The classic middle Miocene lacustrine deposit at Clarkia in northern Idaho of the United States is world renowned for its exceptionally-preserved terrestrial fossil biota and diverse biomolecules and biomarkers recovered both in situ from various fossils and from associated sediments. The past three decades have witnessed the applications of many cutting edge methodologies to Clarkia materials to (1) demonstrate the feasibility of these new methods and (2) better understand its paleoenvironmental conditions. New developments of quantitative organic geochemical proxies have made it possible to independently test previous paleoenvironmental reconstructions based upon traditional paleontological and sedimentological evidence for conditions both within the lake basin and its surroundings.
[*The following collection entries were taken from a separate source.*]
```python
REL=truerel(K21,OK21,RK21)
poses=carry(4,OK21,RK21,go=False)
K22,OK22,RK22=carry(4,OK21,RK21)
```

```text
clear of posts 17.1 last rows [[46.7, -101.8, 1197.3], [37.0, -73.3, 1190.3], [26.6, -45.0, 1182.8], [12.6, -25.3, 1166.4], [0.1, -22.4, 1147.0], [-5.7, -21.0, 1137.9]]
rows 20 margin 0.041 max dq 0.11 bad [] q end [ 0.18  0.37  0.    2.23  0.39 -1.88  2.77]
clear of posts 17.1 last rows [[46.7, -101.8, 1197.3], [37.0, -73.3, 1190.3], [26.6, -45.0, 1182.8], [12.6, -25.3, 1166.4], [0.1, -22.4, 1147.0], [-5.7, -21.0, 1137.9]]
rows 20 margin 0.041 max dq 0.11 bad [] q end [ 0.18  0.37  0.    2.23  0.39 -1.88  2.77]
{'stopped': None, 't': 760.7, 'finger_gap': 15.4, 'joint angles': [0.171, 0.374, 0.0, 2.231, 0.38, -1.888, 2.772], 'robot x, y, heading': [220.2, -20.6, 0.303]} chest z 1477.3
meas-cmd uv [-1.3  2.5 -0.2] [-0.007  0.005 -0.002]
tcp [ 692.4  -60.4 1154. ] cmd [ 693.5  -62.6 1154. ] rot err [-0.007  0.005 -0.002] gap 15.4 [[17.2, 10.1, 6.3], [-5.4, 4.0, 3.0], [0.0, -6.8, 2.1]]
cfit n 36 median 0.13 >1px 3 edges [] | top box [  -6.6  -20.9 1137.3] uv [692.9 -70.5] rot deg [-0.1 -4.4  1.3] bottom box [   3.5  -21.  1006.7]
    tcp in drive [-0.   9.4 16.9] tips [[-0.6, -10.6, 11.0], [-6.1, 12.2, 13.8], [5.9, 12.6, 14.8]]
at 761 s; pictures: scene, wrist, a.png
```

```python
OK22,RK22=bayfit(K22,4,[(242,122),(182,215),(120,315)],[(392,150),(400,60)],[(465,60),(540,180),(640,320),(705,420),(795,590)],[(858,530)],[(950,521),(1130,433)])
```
Here we summarize the results from these recent quantitative analyses, including: (1) paleohydrological dynamics based upon molecular hydrogen isotope analysis of in situ lipids, (2) paleo-CO₂ levels reconstructed using plant leaf stomatal frequency analysis, (3) the ratio of leaf intercellular and atmospheric partial pressures of CO2 (c_i/c_a) changes and plant physiological adaptations revealed by bulk and molecular carbon isotope analysis on individual plant fossils, (4) various climatic parameters such as atmospheric temperature, humidity, and potential evaporation calculated from Leaf Margin Analysis (LMA), Leaf-Area Analysis (LAA), Climate Leaf Analysis Multivariate Program (CLAMP), Digital Leaf Physiognomy (DLP), and Coexistence Approach (CA), and (5) lake water pH and water depth changes as well as their impacts on fossil preservation based upon new glycerol dialkyl glycerol tetraether (GDGT) analysis of sequential samples along the type P-33 location section. As recent chronological data have pinpointed the time of Clarkia deposit within the Middle Miocene Climatic Optimum, these updated quantitative reconstructions not only provide new insights into the extraordinary preservation of megafossils and biomolecules from this lacustrine deposit but also offer valuable data for better understanding of global atmospheric conditions during this critical global warming period during Cenozoic.